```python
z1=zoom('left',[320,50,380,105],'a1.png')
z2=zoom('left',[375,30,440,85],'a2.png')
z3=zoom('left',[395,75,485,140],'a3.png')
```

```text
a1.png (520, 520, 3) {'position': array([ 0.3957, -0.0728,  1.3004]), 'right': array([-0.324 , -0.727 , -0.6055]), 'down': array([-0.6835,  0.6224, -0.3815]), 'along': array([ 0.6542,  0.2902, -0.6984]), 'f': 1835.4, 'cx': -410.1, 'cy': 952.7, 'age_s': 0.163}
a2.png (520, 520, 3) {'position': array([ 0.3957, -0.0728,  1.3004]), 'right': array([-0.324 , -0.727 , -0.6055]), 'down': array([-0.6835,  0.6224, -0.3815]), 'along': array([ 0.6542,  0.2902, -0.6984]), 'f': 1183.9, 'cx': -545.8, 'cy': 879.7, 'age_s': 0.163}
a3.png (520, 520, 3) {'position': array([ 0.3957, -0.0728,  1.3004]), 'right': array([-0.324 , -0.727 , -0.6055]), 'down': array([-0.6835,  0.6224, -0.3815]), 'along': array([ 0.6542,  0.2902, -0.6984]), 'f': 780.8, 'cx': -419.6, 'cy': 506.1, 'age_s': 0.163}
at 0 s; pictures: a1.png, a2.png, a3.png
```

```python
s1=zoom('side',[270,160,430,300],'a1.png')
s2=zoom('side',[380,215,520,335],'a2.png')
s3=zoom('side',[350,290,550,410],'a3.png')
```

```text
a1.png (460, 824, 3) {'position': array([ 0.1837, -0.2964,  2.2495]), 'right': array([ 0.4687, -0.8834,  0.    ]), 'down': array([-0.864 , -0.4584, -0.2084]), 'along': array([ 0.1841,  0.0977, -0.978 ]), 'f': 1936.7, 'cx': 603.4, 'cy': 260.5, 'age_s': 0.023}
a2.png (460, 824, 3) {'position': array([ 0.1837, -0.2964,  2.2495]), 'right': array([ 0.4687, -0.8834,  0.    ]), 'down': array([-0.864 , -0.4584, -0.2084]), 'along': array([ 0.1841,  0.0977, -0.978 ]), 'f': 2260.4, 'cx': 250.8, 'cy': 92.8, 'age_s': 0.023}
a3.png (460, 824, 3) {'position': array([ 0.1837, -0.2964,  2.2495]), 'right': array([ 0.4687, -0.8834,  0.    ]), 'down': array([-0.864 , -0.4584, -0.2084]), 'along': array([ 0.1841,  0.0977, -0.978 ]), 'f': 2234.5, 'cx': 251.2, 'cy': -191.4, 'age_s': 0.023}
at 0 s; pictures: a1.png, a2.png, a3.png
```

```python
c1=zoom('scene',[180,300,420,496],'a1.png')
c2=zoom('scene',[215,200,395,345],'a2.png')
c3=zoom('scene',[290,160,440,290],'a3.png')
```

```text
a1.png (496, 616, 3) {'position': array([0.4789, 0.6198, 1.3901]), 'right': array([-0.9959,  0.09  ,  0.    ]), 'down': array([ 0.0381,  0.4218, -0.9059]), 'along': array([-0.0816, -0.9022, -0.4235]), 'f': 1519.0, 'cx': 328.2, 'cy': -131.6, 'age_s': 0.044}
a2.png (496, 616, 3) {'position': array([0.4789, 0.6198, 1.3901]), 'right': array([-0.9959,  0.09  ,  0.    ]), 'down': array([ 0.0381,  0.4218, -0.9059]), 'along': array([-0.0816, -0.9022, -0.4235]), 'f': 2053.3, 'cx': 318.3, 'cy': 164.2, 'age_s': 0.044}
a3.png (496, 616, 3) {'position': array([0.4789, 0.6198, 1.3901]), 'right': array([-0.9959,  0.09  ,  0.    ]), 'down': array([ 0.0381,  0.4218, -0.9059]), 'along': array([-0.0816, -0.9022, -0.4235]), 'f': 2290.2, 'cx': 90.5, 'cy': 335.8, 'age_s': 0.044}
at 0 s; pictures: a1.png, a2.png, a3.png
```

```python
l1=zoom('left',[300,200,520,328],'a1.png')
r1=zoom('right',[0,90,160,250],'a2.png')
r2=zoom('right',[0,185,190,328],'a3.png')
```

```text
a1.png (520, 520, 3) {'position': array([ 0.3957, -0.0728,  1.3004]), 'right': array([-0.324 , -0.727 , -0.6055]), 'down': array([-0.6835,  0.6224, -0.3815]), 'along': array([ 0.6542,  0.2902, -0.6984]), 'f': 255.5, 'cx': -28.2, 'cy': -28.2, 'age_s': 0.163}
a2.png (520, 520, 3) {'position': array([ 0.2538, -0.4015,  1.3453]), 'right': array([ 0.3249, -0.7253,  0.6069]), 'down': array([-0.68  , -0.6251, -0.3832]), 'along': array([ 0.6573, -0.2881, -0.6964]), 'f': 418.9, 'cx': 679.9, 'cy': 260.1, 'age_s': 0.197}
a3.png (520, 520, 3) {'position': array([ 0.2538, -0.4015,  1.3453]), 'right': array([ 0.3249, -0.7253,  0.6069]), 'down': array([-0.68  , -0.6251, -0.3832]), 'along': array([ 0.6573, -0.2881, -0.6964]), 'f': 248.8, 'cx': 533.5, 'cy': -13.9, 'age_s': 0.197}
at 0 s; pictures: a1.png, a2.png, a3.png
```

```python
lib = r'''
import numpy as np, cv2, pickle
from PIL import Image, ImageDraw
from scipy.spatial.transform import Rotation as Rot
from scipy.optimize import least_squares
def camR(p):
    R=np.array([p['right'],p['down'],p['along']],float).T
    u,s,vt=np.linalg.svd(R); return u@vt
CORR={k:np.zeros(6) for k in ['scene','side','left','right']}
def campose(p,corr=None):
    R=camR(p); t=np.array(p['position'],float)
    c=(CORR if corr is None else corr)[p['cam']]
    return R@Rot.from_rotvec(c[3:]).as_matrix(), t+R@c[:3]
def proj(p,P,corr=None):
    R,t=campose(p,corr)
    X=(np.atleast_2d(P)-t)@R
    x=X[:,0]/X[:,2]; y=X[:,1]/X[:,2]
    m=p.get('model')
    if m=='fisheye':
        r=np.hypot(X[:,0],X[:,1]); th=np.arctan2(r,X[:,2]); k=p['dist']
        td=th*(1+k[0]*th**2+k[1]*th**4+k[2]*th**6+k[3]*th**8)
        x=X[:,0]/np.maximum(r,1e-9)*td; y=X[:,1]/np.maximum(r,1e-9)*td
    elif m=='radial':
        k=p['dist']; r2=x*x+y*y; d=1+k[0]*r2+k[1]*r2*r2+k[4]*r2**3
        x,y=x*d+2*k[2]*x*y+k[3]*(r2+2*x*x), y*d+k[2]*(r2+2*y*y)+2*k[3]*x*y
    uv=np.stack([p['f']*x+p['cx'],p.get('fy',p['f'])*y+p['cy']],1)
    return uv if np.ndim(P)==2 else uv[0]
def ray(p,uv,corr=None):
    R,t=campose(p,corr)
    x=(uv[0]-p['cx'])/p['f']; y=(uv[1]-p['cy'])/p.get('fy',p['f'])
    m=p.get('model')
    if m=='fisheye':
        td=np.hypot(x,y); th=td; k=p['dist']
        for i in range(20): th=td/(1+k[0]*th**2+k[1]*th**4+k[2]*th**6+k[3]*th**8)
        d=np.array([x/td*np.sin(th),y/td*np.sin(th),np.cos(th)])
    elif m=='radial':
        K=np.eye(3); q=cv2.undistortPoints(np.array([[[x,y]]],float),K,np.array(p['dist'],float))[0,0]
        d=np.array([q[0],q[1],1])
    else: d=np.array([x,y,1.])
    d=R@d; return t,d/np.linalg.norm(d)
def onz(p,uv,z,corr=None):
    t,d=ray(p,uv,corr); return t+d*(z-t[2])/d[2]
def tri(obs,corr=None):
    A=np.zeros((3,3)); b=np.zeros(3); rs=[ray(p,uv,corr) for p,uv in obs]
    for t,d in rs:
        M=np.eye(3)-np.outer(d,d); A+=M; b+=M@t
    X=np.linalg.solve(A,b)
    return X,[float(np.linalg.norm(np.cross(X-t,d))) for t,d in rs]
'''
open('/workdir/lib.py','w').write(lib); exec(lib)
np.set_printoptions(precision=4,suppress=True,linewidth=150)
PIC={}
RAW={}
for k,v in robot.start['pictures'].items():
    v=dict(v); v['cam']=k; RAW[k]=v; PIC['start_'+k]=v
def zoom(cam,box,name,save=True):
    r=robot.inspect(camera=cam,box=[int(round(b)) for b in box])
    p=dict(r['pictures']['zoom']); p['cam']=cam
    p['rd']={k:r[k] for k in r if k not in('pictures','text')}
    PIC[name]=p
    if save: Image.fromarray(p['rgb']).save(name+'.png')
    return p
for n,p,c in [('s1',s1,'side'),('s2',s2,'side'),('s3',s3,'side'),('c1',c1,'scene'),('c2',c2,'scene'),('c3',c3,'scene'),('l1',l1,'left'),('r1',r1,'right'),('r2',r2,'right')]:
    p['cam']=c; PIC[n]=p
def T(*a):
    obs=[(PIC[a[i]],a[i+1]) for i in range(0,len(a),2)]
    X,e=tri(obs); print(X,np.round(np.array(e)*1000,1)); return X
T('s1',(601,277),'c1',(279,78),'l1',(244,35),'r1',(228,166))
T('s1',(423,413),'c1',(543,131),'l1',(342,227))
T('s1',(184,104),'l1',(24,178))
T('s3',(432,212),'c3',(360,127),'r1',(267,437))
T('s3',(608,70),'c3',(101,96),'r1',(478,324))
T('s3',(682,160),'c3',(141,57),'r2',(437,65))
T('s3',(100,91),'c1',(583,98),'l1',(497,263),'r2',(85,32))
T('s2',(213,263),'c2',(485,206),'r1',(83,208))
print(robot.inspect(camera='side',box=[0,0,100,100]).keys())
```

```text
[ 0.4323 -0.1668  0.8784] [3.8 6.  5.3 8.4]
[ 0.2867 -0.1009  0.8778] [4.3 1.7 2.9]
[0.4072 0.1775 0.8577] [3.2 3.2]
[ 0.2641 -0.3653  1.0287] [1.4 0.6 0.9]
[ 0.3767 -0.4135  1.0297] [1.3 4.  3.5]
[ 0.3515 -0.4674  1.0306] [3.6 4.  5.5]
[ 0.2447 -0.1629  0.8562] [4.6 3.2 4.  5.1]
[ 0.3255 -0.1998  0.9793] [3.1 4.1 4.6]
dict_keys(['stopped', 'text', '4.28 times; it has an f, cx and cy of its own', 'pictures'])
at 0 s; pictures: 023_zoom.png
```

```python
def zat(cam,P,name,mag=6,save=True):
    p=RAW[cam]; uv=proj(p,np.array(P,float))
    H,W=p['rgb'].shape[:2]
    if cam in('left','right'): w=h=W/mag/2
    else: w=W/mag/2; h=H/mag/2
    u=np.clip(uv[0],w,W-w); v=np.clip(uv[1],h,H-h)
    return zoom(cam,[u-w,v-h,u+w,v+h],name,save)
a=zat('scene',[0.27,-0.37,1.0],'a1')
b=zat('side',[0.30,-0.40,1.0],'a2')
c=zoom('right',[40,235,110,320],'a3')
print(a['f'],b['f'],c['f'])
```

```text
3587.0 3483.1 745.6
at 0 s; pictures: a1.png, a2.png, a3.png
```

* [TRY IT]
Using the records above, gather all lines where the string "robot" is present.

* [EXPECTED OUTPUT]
for k,v in robot.start['pictures'].items():
    r=robot.inspect(camera=cam,box=[int(round(b)) for b in box])
print(robot.inspect(camera='side',box=[0,0,100,100]).keys())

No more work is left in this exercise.